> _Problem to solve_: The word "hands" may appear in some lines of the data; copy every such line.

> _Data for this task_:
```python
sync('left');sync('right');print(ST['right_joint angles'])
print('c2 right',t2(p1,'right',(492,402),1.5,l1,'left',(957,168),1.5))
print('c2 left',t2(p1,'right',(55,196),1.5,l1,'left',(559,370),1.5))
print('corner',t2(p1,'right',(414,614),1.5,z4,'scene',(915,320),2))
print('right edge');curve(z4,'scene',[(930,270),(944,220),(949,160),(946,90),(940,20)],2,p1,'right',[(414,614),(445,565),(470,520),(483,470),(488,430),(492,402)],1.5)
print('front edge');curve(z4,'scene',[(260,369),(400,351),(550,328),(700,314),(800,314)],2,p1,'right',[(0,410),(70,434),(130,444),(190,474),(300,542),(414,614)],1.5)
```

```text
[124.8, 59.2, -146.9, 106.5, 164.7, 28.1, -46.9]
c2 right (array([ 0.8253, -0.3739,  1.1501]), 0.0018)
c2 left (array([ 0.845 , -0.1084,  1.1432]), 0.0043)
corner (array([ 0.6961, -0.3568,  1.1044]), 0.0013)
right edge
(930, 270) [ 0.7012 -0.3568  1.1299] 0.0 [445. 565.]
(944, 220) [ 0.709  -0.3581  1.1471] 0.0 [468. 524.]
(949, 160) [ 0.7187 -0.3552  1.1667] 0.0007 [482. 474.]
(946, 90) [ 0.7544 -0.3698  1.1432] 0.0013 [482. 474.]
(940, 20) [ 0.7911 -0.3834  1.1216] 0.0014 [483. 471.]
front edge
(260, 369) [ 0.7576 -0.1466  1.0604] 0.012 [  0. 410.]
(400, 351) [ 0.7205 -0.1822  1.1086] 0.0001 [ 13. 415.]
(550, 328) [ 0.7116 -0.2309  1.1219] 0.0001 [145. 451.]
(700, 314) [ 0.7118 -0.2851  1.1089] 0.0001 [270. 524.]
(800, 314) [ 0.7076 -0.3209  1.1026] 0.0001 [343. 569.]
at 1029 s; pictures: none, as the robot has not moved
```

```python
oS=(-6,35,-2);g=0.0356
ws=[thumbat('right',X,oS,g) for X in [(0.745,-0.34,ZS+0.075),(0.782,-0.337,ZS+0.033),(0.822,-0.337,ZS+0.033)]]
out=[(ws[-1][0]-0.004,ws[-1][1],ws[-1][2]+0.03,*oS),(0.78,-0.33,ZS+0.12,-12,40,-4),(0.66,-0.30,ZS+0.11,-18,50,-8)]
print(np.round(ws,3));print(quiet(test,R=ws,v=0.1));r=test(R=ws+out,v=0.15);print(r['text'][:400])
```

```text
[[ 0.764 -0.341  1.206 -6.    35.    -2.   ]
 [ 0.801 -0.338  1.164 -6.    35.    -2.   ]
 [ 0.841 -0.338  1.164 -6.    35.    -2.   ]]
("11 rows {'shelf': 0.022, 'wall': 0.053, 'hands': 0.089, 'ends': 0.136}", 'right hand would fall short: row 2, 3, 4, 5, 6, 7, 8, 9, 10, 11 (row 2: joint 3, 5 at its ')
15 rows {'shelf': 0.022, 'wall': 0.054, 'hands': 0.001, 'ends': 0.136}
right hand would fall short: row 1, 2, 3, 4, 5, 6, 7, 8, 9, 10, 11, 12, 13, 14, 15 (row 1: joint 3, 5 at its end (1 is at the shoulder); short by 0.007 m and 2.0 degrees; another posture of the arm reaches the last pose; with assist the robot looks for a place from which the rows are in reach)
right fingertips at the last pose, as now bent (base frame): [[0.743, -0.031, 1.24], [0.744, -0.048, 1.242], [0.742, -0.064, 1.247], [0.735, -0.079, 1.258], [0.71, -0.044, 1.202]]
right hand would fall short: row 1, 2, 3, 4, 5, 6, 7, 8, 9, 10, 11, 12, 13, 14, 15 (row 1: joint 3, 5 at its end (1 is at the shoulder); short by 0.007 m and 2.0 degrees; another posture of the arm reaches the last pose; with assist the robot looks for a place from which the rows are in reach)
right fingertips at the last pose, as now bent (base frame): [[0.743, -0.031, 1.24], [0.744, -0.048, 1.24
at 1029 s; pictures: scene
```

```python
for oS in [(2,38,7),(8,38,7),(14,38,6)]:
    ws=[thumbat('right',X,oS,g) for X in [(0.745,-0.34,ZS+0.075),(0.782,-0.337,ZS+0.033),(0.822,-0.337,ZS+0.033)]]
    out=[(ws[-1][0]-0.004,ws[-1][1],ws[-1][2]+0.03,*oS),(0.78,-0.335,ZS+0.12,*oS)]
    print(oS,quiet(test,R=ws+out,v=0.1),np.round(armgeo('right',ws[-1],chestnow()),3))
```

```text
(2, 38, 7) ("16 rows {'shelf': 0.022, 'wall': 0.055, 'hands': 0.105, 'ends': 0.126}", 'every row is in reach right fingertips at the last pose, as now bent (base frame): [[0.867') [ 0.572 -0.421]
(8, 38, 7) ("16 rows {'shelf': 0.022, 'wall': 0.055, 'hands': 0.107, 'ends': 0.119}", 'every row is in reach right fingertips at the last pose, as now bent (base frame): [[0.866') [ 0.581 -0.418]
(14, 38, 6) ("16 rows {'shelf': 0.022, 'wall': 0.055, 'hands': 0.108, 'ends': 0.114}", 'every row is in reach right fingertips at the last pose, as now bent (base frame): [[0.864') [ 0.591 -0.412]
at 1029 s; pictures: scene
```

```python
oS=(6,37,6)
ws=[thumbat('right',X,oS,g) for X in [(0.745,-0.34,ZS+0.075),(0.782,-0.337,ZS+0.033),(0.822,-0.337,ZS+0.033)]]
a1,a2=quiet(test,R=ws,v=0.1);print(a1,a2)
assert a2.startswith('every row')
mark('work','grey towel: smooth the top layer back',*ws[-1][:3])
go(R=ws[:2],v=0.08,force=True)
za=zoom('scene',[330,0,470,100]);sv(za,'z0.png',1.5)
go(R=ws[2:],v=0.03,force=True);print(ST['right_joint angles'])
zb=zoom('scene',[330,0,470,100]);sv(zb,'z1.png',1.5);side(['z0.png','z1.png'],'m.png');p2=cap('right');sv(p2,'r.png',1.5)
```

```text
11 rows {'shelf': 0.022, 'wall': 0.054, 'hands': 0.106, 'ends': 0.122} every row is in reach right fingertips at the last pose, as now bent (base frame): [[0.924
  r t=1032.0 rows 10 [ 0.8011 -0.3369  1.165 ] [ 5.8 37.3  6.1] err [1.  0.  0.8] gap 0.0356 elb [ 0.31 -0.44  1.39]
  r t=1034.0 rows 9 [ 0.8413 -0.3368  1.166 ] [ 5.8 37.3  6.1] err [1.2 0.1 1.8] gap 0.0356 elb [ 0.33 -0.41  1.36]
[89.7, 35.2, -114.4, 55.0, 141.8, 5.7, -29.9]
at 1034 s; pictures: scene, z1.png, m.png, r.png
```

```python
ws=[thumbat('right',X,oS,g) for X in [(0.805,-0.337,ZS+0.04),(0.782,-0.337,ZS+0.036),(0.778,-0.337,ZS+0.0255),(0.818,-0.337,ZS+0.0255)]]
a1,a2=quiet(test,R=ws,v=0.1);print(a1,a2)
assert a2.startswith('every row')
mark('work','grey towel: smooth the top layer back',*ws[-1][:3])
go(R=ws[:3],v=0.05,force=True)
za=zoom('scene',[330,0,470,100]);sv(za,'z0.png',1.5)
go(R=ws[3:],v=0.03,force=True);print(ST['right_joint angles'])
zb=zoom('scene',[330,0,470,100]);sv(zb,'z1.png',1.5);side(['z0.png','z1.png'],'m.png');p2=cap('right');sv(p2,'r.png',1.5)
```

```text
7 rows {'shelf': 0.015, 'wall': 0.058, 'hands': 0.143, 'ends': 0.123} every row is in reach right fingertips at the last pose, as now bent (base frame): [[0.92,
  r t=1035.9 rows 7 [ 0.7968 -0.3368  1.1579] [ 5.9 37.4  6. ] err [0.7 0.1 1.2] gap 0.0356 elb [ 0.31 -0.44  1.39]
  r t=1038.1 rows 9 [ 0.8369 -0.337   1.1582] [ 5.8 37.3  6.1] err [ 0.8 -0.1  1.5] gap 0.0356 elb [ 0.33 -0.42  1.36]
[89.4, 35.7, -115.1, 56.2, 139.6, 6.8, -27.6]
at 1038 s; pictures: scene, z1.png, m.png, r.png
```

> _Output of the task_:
("11 rows {'shelf': 0.022, 'wall': 0.053, 'hands': 0.089, 'ends': 0.136}", 'right hand would fall short: row 2, 3, 4, 5, 6, 7, 8, 9, 10, 11 (row 2: joint 3, 5 at its ')
15 rows {'shelf': 0.022, 'wall': 0.054, 'hands': 0.001, 'ends': 0.136}
(2, 38, 7) ("16 rows {'shelf': 0.022, 'wall': 0.055, 'hands': 0.105, 'ends': 0.126}", 'every row is in reach right fingertips at the last pose, as now bent (base frame): [[0.867') [ 0.572 -0.421]
(8, 38, 7) ("16 rows {'shelf': 0.022, 'wall': 0.055, 'hands': 0.107, 'ends': 0.119}", 'every row is in reach right fingertips at the last pose, as now bent (base frame): [[0.866') [ 0.581 -0.418]
(14, 38, 6) ("16 rows {'shelf': 0.022, 'wall': 0.055, 'hands': 0.108, 'ends': 0.114}", 'every row is in reach right fingertips at the last pose, as now bent (base frame): [[0.864') [ 0.591 -0.412]
11 rows {'shelf': 0.022, 'wall': 0.054, 'hands': 0.106, 'ends': 0.122} every row is in reach right fingertips at the last pose, as now bent (base frame): [[0.924
7 rows {'shelf': 0.015, 'wall': 0.058, 'hands': 0.143, 'ends': 0.123} every row is in reach right fingertips at the last pose, as now bent (base frame): [[0.92,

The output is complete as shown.